Central Lutheran ChurchThanksgiving meal giveaway to families in need Hans Gutknecht/MediaNews Group/Los Angeles Daily News via Getty Images

American Thanksgiving is on Thursday. It’s one of my favorite holidays of the year because I love food and family, sometimes in that order. (@ my family who read the blog - I’m kidding, I promise). Count this as the first or two or three Thanksgiving-related CFs.

We often focus on what we, personally, are thankful for this time of year. My family has a wonderful tradition, that I’m sure is nowhere near a unique one, of going around the table and saying what we are thankful for in our lives. We get poignant moments and emotion - it’s lovely. It’s a tradition that I will continue throughout my life.

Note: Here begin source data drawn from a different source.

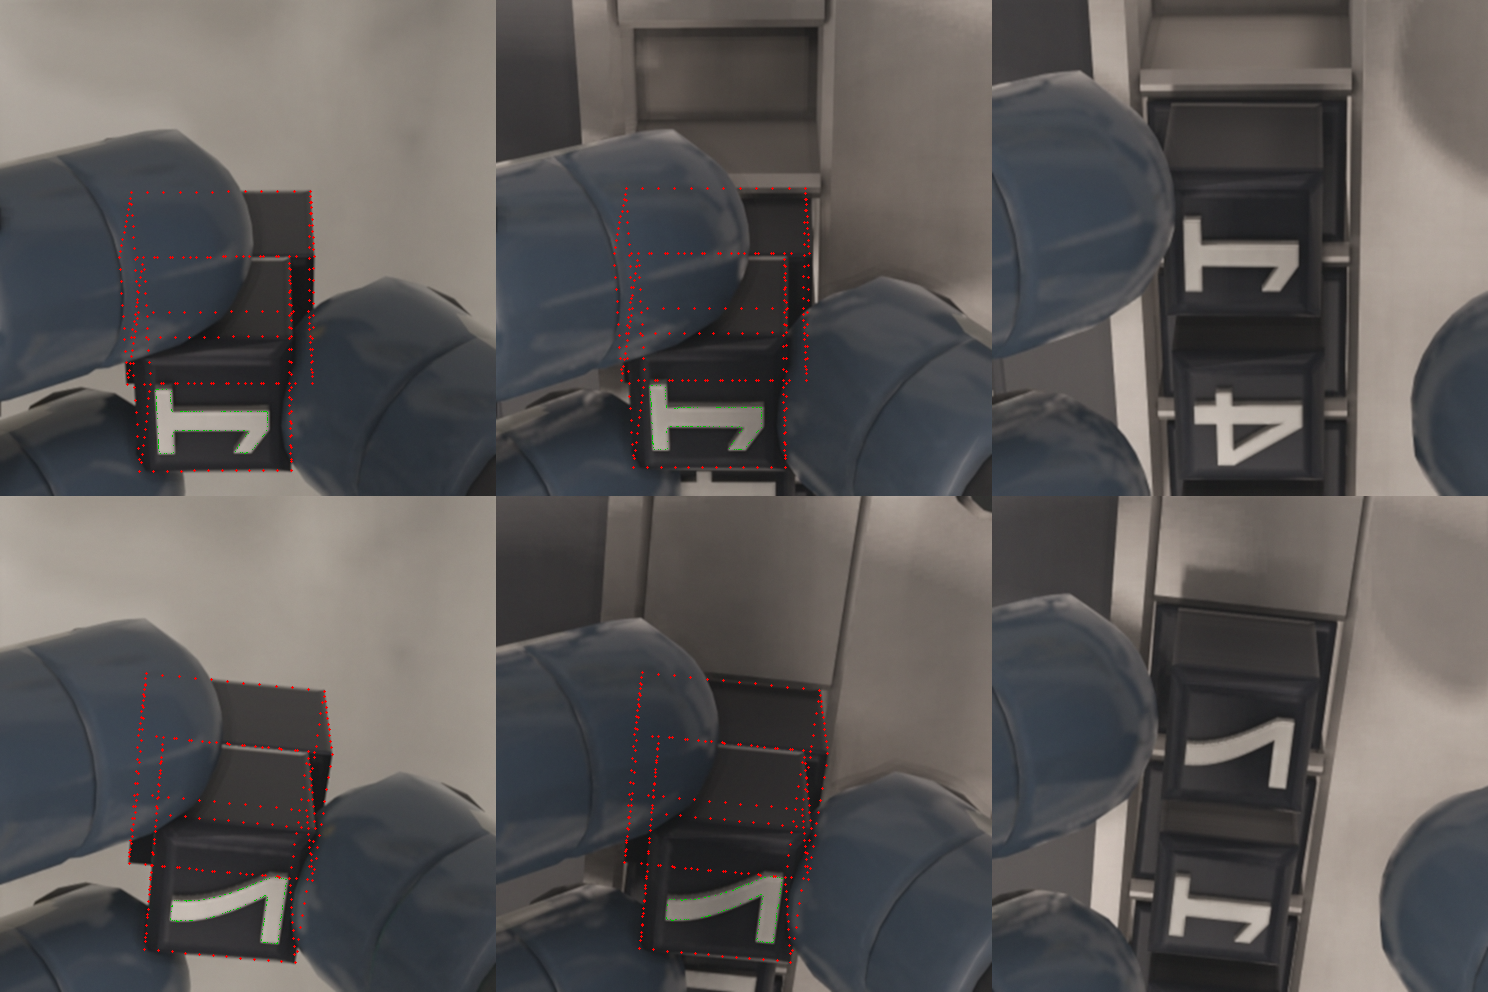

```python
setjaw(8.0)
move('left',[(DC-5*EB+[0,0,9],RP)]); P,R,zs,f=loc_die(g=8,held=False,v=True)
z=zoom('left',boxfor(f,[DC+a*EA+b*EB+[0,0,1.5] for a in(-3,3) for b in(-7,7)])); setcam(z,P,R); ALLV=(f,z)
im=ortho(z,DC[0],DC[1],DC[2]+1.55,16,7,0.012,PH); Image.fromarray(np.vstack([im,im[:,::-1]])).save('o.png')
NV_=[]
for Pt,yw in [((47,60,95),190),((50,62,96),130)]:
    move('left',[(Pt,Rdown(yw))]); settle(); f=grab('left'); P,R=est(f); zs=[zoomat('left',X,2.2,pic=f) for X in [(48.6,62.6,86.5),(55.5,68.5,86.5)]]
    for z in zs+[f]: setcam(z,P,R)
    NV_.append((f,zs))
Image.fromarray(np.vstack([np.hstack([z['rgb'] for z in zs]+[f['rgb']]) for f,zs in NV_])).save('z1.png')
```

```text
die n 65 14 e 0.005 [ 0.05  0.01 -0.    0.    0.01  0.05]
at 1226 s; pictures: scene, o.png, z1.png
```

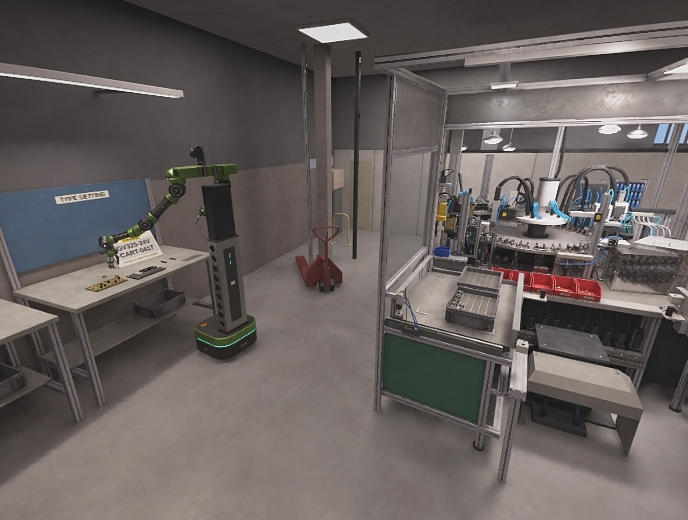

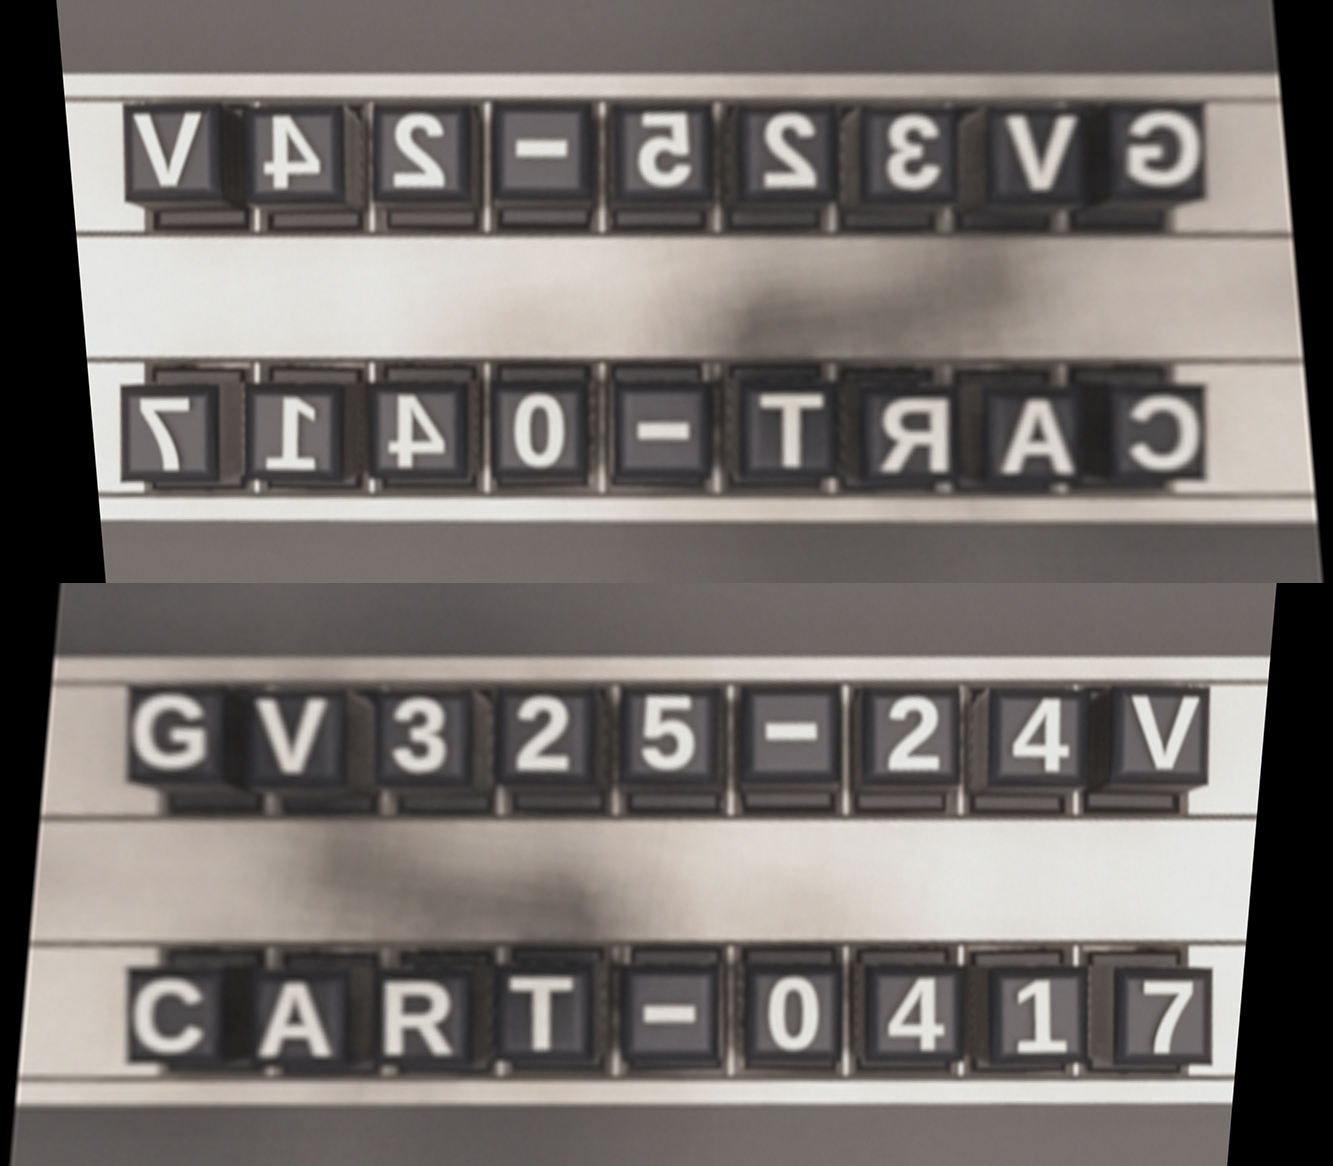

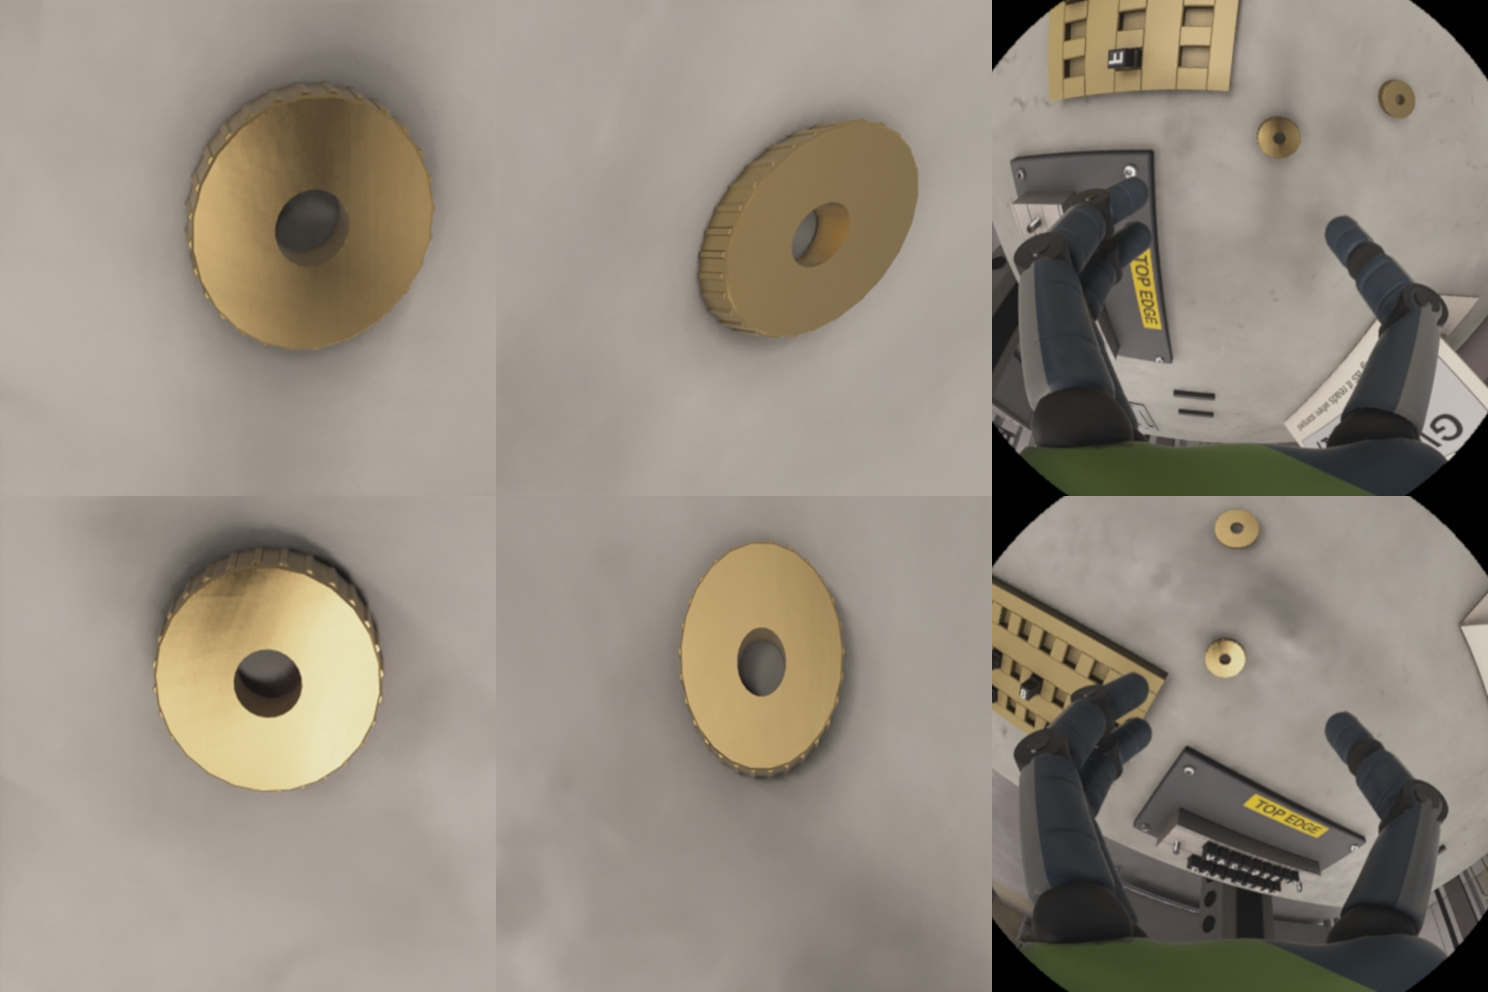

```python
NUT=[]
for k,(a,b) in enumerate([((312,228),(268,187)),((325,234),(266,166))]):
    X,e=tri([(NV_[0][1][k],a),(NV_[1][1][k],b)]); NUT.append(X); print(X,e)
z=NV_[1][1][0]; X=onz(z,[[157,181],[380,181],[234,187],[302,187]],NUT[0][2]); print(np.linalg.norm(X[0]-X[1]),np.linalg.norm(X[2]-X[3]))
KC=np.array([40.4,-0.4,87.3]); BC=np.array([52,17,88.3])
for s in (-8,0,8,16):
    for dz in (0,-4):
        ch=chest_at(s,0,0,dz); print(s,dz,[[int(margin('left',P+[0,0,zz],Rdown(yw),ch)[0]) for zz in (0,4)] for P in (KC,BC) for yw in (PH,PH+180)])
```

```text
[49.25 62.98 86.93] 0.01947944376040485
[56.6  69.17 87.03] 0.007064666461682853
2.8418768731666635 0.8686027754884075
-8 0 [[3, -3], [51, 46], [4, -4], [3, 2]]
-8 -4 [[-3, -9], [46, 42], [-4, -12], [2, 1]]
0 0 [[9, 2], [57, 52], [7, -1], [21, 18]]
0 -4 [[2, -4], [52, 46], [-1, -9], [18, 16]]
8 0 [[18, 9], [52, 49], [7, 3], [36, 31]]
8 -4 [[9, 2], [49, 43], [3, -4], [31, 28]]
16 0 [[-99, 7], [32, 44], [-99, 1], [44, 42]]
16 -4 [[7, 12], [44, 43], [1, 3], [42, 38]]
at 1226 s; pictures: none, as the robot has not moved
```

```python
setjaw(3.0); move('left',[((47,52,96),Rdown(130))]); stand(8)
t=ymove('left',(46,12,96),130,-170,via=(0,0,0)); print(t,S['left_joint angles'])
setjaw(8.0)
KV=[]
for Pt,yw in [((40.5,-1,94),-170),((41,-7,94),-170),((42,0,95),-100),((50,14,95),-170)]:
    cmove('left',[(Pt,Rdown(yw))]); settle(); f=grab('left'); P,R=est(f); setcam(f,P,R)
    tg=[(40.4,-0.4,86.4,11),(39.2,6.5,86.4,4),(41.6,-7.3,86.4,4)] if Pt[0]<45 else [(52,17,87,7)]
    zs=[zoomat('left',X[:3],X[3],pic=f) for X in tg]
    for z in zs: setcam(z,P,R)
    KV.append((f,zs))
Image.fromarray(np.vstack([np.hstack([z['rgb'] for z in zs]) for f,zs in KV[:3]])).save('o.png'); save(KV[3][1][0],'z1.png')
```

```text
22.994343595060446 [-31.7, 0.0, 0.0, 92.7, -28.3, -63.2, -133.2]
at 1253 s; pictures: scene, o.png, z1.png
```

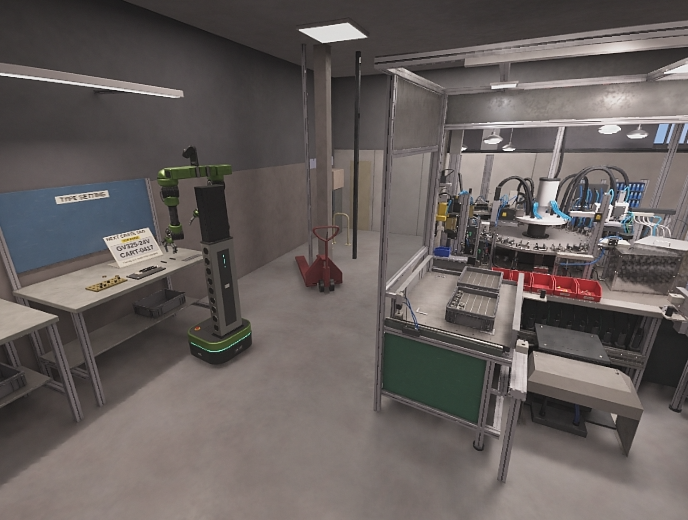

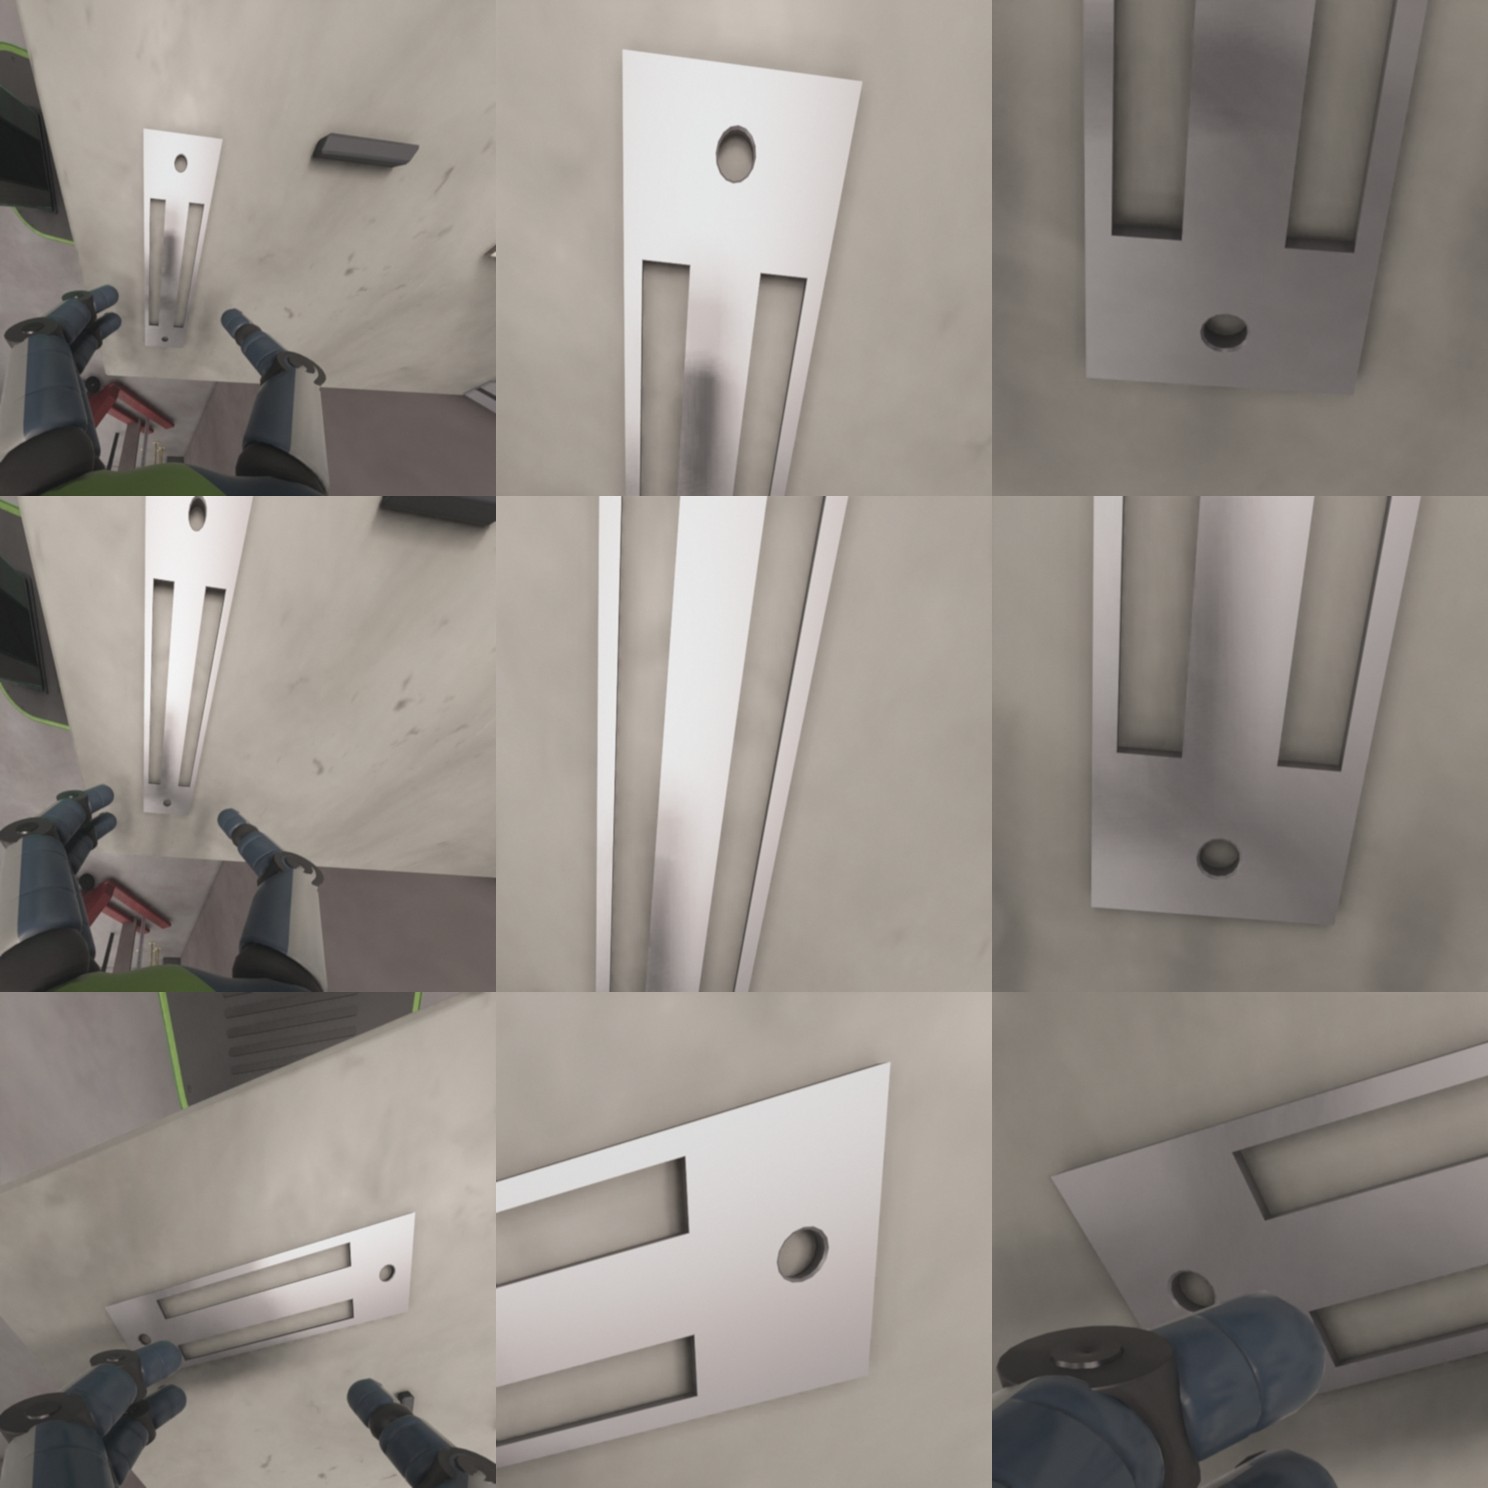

It’s also self-centering, which is fine to an extent when you’re expressing gratitude, but life isn’t all about (the royal) you. It may seem like an issue of semantics, but “I’m thankful for” hits differently than simply saying “thank you for [whatever]” to another person. It takes your personal feelings out of it and values the other person and what they are doing intrinsically rather than in the context of what it means / does for you.

I think that is a profound and meaningful difference. Here is my challenge to you: sometime in the next week, thank someone you wouldn’t normally or haven’t recently thanked - your barista, the janitor in your building, the checkout person at the grocery. Take a minute to think about that person’s value beyond what they do for you each day, and when you say thanks, try to say something more meaningful and personal that “thanks for all you do.”

Totally unrelated: there have been a number of tweets / opinion pieces that are trying to be edgy about turkey. Calling it mediocre. Suggesting we bring another protein to the table. Please stop with these posts. You do know that you can cook and eat literally anything you want for Thanksgiving, right? You could make your tradition that you order one dish from every restaurant in town and have a smorgasbord of international tastes. You choose what goes on your Thanksgiving table. If you don’t want turkey, don’t make it. And stop trying to yuck somebody else’s yum. That doesn’t make you interesting, it just makes you a dick.